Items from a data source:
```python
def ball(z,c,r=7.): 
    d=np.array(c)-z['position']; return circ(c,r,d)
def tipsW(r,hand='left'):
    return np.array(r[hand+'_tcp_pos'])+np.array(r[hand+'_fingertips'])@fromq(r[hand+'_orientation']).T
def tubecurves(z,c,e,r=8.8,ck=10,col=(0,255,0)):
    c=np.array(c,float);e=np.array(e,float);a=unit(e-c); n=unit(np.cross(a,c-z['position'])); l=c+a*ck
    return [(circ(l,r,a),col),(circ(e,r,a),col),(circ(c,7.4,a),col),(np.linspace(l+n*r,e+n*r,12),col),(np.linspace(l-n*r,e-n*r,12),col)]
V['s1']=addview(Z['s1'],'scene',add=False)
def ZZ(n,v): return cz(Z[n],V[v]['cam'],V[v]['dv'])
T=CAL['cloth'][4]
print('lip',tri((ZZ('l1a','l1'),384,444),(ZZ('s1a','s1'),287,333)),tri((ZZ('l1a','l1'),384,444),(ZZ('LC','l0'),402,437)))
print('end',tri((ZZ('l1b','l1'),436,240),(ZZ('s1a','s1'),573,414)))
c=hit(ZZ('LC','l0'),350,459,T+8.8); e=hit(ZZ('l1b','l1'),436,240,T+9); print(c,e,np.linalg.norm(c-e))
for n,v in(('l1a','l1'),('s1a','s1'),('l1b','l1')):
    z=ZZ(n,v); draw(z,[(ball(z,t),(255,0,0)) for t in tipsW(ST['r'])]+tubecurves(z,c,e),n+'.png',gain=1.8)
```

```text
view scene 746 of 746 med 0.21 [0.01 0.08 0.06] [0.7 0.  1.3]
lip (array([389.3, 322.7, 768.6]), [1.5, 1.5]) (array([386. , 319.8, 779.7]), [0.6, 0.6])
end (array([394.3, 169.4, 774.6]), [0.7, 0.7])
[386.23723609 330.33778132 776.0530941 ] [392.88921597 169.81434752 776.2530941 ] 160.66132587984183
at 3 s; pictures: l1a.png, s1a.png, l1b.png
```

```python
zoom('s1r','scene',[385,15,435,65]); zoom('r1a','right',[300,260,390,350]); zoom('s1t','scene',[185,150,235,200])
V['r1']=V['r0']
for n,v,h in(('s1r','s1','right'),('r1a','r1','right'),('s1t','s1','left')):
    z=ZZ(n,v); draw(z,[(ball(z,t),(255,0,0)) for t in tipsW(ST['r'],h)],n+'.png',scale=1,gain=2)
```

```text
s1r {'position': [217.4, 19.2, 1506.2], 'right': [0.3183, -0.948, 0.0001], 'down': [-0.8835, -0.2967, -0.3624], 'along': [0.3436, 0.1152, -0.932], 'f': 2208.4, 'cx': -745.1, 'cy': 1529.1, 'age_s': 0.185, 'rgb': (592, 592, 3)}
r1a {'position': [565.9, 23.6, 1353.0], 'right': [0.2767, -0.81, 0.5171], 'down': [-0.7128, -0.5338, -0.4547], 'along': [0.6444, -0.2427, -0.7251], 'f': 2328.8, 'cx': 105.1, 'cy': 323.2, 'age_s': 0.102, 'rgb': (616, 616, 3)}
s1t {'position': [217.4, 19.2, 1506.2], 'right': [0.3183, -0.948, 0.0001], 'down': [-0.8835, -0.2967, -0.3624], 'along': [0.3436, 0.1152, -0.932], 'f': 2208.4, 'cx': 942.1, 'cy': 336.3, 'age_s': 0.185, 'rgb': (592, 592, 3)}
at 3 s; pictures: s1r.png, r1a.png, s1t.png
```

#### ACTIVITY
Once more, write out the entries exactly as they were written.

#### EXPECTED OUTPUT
```python
def ball(z,c,r=7.): 
    d=np.array(c)-z['position']; return circ(c,r,d)
def tipsW(r,hand='left'):
    return np.array(r[hand+'_tcp_pos'])+np.array(r[hand+'_fingertips'])@fromq(r[hand+'_orientation']).T
def tubecurves(z,c,e,r=8.8,ck=10,col=(0,255,0)):
    c=np.array(c,float);e=np.array(e,float);a=unit(e-c); n=unit(np.cross(a,c-z['position'])); l=c+a*ck
    return [(circ(l,r,a),col),(circ(e,r,a),col),(circ(c,7.4,a),col),(np.linspace(l+n*r,e+n*r,12),col),(np.linspace(l-n*r,e-n*r,12),col)]
V['s1']=addview(Z['s1'],'scene',add=False)
def ZZ(n,v): return cz(Z[n],V[v]['cam'],V[v]['dv'])
T=CAL['cloth'][4]
print('lip',tri((ZZ('l1a','l1'),384,444),(ZZ('s1a','s1'),287,333)),tri((ZZ('l1a','l1'),384,444),(ZZ('LC','l0'),402,437)))
print('end',tri((ZZ('l1b','l1'),436,240),(ZZ('s1a','s1'),573,414)))
c=hit(ZZ('LC','l0'),350,459,T+8.8); e=hit(ZZ('l1b','l1'),436,240,T+9); print(c,e,np.linalg.norm(c-e))
for n,v in(('l1a','l1'),('s1a','s1'),('l1b','l1')):
    z=ZZ(n,v); draw(z,[(ball(z,t),(255,0,0)) for t in tipsW(ST['r'])]+tubecurves(z,c,e),n+'.png',gain=1.8)
```

```text
view scene 746 of 746 med 0.21 [0.01 0.08 0.06] [0.7 0.  1.3]
lip (array([389.3, 322.7, 768.6]), [1.5, 1.5]) (array([386. , 319.8, 779.7]), [0.6, 0.6])
end (array([394.3, 169.4, 774.6]), [0.7, 0.7])
[386.23723609 330.33778132 776.0530941 ] [392.88921597 169.81434752 776.2530941 ] 160.66132587984183
at 3 s; pictures: l1a.png, s1a.png, l1b.png
```

```python
zoom('s1r','scene',[385,15,435,65]); zoom('r1a','right',[300,260,390,350]); zoom('s1t','scene',[185,150,235,200])
V['r1']=V['r0']
for n,v,h in(('s1r','s1','right'),('r1a','r1','right'),('s1t','s1','left')):
    z=ZZ(n,v); draw(z,[(ball(z,t),(255,0,0)) for t in tipsW(ST['r'],h)],n+'.png',scale=1,gain=2)
```

```text
s1r {'position': [217.4, 19.2, 1506.2], 'right': [0.3183, -0.948, 0.0001], 'down': [-0.8835, -0.2967, -0.3624], 'along': [0.3436, 0.1152, -0.932], 'f': 2208.4, 'cx': -745.1, 'cy': 1529.1, 'age_s': 0.185, 'rgb': (592, 592, 3)}
r1a {'position': [565.9, 23.6, 1353.0], 'right': [0.2767, -0.81, 0.5171], 'down': [-0.7128, -0.5338, -0.4547], 'along': [0.6444, -0.2427, -0.7251], 'f': 2328.8, 'cx': 105.1, 'cy': 323.2, 'age_s': 0.102, 'rgb': (616, 616, 3)}
s1t {'position': [217.4, 19.2, 1506.2], 'right': [0.3183, -0.948, 0.0001], 'down': [-0.8835, -0.2967, -0.3624], 'along': [0.3436, 0.1152, -0.932], 'f': 2208.4, 'cx': 942.1, 'cy': 336.3, 'age_s': 0.185, 'rgb': (592, 592, 3)}
at 3 s; pictures: s1r.png, r1a.png, s1t.png
```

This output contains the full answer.